If the second papers kept their rates high enough to cover costs, advertisers shifted a greater proportion of their spending to the larger papers, with the same consequence for smaller papers. It was not unusual for newspapers with 40 percent of the circulation in a market to garner only 20 to 25 percent of available advertising revenue.
Had advertisers been smart during the decades of newspaper deaths, they would have made sure second papers got enough advertising revenue to stay in business, preventing a future in which the sole remaining newspapers would have few competitive restraints in raising advertising rates.
Second newspapers found that their scanty advertising turned off readers, causing circulation to fall, and their lowering circulation turned off advertisers, causing even sparser advertising, and turning off even more readers. Thus was born the ³downward spiral² that brought the deaths of dozens of newspapers.
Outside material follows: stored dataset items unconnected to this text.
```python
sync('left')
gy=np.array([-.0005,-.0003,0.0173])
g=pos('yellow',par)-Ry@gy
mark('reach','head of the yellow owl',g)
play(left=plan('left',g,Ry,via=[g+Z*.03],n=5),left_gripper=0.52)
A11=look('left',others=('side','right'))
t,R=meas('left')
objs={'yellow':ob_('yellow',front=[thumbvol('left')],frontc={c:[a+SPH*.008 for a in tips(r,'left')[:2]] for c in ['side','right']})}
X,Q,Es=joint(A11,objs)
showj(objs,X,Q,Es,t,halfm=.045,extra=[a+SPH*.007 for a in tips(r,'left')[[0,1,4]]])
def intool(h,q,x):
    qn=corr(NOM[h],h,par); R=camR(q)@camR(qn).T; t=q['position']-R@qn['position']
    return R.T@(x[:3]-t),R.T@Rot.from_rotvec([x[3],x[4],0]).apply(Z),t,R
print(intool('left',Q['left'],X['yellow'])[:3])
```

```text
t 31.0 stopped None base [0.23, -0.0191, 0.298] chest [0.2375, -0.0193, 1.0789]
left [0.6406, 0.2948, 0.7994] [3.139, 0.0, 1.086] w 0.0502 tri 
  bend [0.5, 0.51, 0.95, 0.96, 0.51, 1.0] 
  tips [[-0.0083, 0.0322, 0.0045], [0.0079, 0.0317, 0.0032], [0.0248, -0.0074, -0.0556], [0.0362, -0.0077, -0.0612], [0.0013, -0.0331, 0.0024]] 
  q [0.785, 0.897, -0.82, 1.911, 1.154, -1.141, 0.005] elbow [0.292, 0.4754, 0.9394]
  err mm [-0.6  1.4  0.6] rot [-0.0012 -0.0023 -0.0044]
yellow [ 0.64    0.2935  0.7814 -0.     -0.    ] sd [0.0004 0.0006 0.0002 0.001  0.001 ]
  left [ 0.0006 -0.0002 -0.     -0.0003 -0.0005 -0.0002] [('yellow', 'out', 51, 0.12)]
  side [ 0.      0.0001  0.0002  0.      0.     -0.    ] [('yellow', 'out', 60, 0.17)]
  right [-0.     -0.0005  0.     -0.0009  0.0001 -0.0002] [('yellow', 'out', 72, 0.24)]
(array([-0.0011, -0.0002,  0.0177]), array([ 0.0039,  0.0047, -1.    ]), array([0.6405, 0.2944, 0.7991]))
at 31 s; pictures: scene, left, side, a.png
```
Nor is the downward spiral solely a thing of the past. E.W. Scripps Company, in seeking a joint operating agency for its Denver Rocky Mountain News with the Denver Post, acknowledged to the Antitrust Division of the U.S. Justice Department that in 1997 it feared the News was approaching the downward spiral and had launched a series of discounts to build circulation. Unfortunately for the News, advertisers were not impressed, and revenue did not significantly increase.
What is happening in Chicago and Boston is a new way to counter the downward spiral. The Chicago Sun-Times was in a classic second newspaper fix against its rival, the Chicago Tribune, and conventional wisdom suggested the Sun-Times was doomed. But the Sun-Times started buying up suburban weeklies and dailies--most recently Copley Newspapers' four dailies and 13 community publications--and now has nearly 100 suburban titles that it cross-sells with the Sun-Times. Last year, the Chicago operation as a whole achieved an operating profit margin of 12 percent, a remarkable achievement for a second paper.
The Sun-Times was the first metropolitan second paper to follow this strategy successfully, but it was not the first to try. The Los Angeles Herald Examiner in the 1980s bought 18 suburban community papers in an effort to bolster its weak market position against the Los Angeles Times, but the effort did not keep the Herald Examiner from closing down in 1989. Probably the Los Angeles market was just too diverse and competitive for 18 papers to make much difference.
The Boston Herald's recent acquisition of four dailies and 87 weeklies in Boston's suburbs from Fidelity Capital seems to emulate the strategy of the Chicago Sun-Times. It is too early to tell whether this will help the Herald in its battle with the hugely dominant Boston Globe, but it is a strategy that worked once. Maybe it will again.